Anak seemed to be fighting for his self-control; to find it difficult to speak calmly. Palfrey’s arrival had shaken them down to the very foundations of their belief in themselves. Nothing was the same as it had been – and belatedly Banister began to realise why.
Palfrey had known where to come; and if Palfrey knew, so did others.
“How did you find out how to get here?” Anak went on brusquely.
“We followed Morris-Jones,” Palfrey said. “You ought to know—”
“That was impossible.”
“Oh, no,” Palfrey protested. “Nothing is impossible, you ought to know that. You also ought to know—”
“Palfrey,” Anak said harshly, “we have perfected practically every form of human behaviour, the good and the bad. You once thought that you would be able to persuade Rita to speak, by torture or torment. You know nothing about the methods we can use, if necessary. We don’t like using them, but—”
Palfrey said gently: “So you don’t like using them.”
That was all. He didn’t even sneer – and yet the words were one great sneer, might almost have been a whip slashing across Anak’s face.
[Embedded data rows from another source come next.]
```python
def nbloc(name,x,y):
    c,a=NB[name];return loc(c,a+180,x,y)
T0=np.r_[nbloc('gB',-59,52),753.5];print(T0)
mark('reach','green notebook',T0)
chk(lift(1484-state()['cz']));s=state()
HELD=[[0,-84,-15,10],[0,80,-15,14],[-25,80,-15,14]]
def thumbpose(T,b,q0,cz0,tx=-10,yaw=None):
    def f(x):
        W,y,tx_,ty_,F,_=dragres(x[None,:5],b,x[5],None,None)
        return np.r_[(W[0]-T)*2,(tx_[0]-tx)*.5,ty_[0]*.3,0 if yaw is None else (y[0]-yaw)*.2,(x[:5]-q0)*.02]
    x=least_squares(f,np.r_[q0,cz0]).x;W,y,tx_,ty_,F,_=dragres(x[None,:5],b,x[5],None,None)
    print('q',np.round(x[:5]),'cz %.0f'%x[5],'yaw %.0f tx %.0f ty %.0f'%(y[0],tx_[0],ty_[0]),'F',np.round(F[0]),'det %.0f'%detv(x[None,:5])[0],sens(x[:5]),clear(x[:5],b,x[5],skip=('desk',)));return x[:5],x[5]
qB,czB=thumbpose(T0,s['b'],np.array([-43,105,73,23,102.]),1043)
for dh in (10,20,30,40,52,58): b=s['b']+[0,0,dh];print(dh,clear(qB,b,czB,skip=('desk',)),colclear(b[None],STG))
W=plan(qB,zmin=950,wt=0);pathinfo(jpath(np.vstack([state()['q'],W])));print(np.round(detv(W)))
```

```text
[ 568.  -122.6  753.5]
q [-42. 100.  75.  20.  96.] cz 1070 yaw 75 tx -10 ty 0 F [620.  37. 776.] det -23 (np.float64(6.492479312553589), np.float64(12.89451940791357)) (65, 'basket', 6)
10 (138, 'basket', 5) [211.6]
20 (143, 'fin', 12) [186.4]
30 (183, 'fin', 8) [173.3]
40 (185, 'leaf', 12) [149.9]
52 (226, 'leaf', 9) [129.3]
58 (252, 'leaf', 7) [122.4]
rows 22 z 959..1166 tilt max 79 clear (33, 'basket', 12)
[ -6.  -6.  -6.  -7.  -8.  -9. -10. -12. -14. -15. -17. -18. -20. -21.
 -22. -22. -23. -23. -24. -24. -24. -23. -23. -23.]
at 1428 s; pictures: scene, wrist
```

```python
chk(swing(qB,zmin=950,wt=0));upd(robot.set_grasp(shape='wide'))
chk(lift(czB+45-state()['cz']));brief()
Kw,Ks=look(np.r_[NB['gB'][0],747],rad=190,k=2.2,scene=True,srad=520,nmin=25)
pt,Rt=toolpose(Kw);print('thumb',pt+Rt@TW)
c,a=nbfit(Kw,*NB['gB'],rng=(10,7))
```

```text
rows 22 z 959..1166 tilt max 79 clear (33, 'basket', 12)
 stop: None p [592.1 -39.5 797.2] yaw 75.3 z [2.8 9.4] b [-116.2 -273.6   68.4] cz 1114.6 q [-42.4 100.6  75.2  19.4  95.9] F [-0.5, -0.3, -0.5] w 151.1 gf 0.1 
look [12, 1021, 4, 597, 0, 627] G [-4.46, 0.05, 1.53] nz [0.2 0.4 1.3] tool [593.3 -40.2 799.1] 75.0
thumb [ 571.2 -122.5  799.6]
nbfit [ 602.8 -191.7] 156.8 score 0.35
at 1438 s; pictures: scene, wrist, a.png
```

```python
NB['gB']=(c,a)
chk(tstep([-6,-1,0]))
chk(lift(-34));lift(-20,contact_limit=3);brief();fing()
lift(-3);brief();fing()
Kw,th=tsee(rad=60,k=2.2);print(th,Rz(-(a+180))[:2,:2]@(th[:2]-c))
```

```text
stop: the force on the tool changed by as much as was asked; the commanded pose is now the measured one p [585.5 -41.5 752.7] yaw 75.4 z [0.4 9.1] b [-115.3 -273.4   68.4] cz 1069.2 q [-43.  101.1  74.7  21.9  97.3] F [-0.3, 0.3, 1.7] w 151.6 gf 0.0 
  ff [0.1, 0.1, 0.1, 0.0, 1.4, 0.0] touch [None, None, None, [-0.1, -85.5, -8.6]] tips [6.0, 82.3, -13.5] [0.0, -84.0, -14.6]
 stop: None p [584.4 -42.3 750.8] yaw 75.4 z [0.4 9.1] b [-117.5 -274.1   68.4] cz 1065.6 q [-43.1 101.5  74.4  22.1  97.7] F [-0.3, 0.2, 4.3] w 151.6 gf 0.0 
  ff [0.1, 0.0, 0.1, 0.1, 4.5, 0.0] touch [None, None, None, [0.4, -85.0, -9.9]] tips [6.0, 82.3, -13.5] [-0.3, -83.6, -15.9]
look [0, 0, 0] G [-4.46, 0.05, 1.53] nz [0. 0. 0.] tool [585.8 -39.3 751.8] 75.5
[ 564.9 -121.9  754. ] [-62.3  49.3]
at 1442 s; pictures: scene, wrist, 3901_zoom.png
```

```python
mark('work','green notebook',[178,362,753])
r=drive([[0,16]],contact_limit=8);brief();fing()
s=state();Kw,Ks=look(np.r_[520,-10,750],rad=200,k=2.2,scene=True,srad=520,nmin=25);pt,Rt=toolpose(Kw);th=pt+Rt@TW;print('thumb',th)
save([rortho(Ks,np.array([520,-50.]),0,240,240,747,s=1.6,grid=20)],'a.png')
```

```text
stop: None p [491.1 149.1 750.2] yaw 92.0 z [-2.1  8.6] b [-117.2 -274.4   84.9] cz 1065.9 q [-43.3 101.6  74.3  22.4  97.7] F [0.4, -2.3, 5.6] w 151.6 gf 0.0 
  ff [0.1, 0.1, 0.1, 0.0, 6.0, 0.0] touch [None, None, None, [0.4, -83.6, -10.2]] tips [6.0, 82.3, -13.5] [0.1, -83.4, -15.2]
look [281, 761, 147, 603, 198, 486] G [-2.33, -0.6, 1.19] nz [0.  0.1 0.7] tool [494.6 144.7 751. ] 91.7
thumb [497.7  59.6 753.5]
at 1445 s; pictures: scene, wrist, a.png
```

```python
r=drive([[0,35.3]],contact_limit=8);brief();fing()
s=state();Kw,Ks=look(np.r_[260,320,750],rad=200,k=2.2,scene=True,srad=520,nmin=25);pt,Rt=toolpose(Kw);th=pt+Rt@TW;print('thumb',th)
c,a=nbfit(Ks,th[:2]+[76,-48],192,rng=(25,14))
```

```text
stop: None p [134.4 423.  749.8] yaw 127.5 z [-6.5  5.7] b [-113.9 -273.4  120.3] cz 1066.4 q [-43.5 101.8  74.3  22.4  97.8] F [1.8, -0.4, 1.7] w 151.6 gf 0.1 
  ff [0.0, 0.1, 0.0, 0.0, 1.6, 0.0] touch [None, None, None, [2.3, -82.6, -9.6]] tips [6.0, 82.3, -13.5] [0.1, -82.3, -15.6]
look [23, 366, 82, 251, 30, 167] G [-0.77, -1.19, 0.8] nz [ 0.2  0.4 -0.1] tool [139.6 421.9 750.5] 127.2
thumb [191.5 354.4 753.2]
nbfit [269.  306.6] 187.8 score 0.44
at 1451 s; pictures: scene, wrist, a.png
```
Banister found himself thinking, praying: “Don’t upset him for the sake of it, Sap, don’t anger him.”
“But we shall use them,” Anak repeated.
“Oh, I’m sure,” said Palfrey. He took a cigarette-case out of his pocket, a swift movement which brought the two guards forward, as if they were touched with fear because this was something which they could not understand. He lit a cigarette. “All the same, I followed Morris-Jones, by instruments. We took bearings, and discovered precisely where he landed. So I came to see what was going on.” He drew lightly on the cigarette, then glanced at the glowing tip. “The ‘plane I came in was guided by remote control. I didn’t fly it, there were no other passengers and no other crew. You didn’t really do much damage. Now that we have bearings and are quite sure where you are, we could blast this place to smithereens.” He smiled. “Remote control war-heads and rockets, all that kind of thing. Even an atom bomb.” He kept smiling, but there was no humour in his eyes, they were as cool and calm and deadly as Anak’s. “You might stand up to ordinary bombardment, but you couldn’t withstand the atom bomb, could you?”
Anak was very pale, his teeth clamped together; Banister was alarmed by the expression in his eyes.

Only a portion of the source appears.